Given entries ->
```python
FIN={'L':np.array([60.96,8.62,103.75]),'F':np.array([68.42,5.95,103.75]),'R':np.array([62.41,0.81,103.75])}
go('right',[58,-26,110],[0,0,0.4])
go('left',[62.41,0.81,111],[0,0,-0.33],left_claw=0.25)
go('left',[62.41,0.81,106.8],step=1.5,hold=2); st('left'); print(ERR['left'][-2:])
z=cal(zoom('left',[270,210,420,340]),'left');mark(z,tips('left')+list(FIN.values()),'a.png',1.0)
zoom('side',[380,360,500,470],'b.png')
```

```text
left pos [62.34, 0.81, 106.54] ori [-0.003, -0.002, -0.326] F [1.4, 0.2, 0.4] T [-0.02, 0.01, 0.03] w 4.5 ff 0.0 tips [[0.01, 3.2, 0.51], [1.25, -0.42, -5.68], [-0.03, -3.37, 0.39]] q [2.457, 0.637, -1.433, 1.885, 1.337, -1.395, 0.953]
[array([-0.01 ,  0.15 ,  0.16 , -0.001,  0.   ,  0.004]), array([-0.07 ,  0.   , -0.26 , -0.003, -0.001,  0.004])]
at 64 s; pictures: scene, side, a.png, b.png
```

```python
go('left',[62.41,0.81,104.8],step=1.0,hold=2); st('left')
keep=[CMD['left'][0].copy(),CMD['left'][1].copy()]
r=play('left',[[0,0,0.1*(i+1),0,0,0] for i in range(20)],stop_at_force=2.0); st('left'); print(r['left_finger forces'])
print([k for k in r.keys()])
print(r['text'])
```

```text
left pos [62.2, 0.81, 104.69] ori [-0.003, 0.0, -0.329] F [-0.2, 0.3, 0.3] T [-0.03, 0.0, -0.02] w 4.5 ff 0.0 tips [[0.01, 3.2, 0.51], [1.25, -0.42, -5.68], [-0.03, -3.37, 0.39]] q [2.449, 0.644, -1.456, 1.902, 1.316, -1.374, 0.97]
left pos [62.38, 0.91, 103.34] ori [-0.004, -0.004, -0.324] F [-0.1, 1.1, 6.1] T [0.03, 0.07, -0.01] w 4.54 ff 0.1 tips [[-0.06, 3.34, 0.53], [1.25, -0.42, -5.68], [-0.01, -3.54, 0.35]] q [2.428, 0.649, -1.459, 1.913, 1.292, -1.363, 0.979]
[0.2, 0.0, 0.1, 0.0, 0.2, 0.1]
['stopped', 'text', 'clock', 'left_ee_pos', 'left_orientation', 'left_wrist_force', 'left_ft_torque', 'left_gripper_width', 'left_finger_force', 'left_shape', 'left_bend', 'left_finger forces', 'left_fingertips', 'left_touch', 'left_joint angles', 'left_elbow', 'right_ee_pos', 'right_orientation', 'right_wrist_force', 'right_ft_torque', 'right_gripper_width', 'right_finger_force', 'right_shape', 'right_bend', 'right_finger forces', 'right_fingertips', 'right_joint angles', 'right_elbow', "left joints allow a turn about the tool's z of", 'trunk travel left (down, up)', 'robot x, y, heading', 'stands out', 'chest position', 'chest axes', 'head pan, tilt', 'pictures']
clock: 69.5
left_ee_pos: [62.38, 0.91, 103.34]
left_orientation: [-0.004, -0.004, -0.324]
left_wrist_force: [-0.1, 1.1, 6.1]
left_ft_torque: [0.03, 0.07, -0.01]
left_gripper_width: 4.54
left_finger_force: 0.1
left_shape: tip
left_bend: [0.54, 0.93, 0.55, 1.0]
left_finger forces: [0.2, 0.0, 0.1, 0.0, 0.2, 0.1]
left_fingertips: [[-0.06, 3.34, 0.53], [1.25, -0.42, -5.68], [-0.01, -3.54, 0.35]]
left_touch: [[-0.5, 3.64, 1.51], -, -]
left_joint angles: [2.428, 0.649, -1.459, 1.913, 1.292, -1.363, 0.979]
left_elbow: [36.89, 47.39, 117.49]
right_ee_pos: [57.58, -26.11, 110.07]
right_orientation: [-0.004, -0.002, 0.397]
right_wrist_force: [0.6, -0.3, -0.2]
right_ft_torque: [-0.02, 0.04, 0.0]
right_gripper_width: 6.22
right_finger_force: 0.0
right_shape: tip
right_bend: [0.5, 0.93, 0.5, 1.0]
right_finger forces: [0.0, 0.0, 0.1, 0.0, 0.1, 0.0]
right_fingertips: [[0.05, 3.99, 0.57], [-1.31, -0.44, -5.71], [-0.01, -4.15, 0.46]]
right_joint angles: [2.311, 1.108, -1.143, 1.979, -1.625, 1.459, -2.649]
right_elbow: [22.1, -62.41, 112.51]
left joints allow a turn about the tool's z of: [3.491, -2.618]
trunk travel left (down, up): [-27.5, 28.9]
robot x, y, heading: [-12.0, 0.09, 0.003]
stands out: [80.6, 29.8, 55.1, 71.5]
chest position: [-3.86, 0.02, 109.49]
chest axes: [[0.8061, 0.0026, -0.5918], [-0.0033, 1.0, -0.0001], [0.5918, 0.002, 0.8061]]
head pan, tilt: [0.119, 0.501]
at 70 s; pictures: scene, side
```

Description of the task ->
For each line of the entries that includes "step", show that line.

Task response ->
go('left',[62.41,0.81,106.8],step=1.5,hold=2); st('left'); print(ERR['left'][-2:])
go('left',[62.41,0.81,104.8],step=1.0,hold=2); st('left')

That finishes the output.